In the US, where many millions of people are unable to pay for health care, clinical trials are often marketed as a way to access free doctors’ appointments, scans, blood tests and treatment. One study compared insurance status in people who agreed to participate in a clinical trial with those who declined;7 participants are a diverse population, but still, those agreeing to be in a trial were seven times more likely to have no health insurance. Another study looked at strategies to improve targeted recruitment among Latinos, a group
with lower wages, and poorer health care, than the average:8 96 per cent agreed to participate, a rate far higher than would normally be expected.
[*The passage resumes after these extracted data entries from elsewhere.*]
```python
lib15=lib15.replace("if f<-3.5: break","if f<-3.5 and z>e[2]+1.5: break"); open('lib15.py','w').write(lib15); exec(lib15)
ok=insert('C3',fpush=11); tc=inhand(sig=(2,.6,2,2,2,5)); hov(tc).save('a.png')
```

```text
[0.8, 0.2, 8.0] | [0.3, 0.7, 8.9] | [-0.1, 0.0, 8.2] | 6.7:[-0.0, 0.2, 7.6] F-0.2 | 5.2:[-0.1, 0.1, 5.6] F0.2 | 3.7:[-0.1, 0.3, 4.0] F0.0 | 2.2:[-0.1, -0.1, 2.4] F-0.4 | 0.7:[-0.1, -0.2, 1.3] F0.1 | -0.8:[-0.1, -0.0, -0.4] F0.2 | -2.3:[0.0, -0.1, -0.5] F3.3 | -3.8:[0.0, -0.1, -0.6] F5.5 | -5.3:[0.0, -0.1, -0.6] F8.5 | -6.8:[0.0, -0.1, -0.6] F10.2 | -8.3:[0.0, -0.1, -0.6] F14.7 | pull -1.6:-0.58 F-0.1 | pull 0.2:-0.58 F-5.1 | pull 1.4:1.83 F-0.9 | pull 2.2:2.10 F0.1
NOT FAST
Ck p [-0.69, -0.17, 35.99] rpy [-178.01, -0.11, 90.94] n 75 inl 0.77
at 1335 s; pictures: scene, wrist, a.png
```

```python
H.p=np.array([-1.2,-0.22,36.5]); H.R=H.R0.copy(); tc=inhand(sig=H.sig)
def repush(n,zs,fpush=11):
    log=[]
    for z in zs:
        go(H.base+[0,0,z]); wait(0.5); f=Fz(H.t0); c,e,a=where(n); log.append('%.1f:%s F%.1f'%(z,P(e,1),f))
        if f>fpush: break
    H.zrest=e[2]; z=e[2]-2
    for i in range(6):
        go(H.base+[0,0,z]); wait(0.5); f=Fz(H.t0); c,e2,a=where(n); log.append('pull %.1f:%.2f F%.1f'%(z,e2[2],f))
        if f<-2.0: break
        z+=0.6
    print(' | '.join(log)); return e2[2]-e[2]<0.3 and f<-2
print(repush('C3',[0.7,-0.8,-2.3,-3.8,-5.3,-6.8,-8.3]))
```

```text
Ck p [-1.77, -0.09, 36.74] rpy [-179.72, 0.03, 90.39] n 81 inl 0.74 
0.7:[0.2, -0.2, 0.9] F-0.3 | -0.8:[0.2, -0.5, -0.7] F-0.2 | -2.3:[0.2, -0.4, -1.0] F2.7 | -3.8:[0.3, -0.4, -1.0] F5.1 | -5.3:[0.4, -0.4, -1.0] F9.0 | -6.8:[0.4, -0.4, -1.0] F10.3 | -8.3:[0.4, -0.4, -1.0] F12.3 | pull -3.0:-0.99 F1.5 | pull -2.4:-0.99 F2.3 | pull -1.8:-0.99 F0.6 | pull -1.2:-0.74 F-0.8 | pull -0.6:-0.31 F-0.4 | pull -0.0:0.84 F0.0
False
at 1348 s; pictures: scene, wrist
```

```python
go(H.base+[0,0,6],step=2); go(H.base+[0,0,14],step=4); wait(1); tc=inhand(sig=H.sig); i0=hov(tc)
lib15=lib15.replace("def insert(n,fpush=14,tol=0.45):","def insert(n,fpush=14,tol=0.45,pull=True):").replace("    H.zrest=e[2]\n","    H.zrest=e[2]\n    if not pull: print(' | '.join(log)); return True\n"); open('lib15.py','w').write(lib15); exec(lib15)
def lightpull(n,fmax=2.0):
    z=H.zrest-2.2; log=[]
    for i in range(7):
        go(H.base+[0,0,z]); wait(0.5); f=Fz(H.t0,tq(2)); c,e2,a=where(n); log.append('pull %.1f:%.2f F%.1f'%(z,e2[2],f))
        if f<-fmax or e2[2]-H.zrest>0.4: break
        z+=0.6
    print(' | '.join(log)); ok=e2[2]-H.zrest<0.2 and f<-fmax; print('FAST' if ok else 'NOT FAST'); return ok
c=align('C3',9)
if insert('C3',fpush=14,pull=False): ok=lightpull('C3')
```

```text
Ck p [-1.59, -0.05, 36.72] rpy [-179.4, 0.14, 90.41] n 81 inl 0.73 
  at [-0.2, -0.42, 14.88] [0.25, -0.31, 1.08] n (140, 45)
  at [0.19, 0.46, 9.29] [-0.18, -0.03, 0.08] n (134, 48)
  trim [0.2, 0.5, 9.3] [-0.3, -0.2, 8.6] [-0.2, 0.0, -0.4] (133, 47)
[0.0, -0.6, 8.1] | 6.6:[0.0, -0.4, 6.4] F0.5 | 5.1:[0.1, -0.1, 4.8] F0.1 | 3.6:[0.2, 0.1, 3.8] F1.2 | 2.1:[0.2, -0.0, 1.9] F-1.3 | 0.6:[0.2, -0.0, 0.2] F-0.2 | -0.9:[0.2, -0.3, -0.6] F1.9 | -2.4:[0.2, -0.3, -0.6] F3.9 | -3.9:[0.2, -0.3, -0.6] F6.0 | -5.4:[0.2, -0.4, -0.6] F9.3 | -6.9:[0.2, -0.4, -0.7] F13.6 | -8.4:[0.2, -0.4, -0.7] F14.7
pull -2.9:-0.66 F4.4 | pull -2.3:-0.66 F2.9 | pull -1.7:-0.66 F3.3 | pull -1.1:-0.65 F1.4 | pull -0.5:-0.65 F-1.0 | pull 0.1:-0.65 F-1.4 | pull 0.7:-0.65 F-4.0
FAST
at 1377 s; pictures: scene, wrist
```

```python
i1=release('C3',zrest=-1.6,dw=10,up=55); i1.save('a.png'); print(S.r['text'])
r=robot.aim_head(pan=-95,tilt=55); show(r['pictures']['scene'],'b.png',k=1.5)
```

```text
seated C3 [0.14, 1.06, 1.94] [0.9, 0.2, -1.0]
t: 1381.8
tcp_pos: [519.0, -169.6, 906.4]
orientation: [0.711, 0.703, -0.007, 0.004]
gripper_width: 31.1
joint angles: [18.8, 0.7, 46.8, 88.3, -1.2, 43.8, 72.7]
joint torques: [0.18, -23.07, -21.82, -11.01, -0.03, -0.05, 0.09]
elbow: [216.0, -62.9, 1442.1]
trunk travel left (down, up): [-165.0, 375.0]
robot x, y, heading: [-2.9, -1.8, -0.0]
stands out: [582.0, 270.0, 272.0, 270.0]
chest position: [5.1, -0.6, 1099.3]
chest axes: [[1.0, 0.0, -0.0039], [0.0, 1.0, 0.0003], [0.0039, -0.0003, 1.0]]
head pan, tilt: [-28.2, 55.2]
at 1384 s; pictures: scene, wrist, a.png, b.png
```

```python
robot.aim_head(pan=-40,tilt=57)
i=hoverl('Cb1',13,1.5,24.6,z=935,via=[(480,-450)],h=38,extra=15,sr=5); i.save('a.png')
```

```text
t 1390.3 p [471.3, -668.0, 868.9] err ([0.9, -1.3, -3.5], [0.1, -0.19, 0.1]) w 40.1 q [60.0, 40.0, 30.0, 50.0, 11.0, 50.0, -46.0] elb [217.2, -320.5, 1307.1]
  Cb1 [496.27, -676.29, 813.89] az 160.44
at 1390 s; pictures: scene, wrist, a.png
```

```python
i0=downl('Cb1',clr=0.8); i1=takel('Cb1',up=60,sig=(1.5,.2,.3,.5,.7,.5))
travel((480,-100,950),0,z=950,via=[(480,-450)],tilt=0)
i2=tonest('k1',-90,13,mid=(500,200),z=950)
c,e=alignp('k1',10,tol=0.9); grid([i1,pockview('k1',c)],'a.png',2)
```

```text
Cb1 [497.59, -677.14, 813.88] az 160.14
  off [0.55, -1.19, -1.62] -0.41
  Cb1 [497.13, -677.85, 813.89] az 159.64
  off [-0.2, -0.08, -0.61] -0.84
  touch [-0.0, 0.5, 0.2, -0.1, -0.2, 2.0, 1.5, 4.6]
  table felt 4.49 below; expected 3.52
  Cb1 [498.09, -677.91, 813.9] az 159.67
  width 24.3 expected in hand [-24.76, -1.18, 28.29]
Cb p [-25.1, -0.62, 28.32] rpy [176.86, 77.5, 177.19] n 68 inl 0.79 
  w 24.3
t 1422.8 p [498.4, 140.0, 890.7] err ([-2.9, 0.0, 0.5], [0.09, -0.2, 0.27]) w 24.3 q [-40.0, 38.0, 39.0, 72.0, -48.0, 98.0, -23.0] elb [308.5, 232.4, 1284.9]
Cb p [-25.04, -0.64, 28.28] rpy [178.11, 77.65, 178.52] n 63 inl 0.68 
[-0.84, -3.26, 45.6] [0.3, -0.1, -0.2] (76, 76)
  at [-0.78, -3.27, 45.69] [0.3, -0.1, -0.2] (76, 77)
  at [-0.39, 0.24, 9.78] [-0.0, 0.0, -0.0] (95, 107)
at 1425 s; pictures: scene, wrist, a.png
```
These findings echo what we saw in phase 1 trials, where only the very poor were offering themselves for research. They also raise the same ethical question: trial participants are supposed to come from the population of people who could realistically benefit from the answers provided by that trial. If participants are the uninsured, and the drugs are only available to the insured, then that is clearly not the case.
But selective recruitment of poor people for trials in the USA is trivial compared to another new development, about which many patients − but also many doctors and academics – are entirely ignorant. Drug trials are increasingly outsourced around the world, to be conducted in countries with inferior regulation, inferior medical care, different medical problems and – in some cases – completely different populations.
‘CROs’ and trials around the world
Clinical research organisations are a very new phenomenon. Thirty years ago, hardly any existed: now there are hundreds, with a global revenue of $20 billion in 2010, representing about a third of all pharma R&D spending.9 They conduct the majority of clinical trials research on behalf of industry, and in 2008 CROs ran more than 9,000 trials, with over two million participants, in 115 countries around the world.
This commercialisation of trials research raises several new concerns. Firstly, as we have already seen, companies often bring pressure to bear on academics they are funding, discouraging them from publishing unflattering results and encouraging them to put spin on both the methods and the conclusions of their work. When academics have stood up to those pressures, the threats have turned into grim realities. What employee or chief executive of a CRO is likely to stand up to a company which is directly paying the bills, when the staff all know that the CRO’s hope for future business rides on how it manages each demanding client?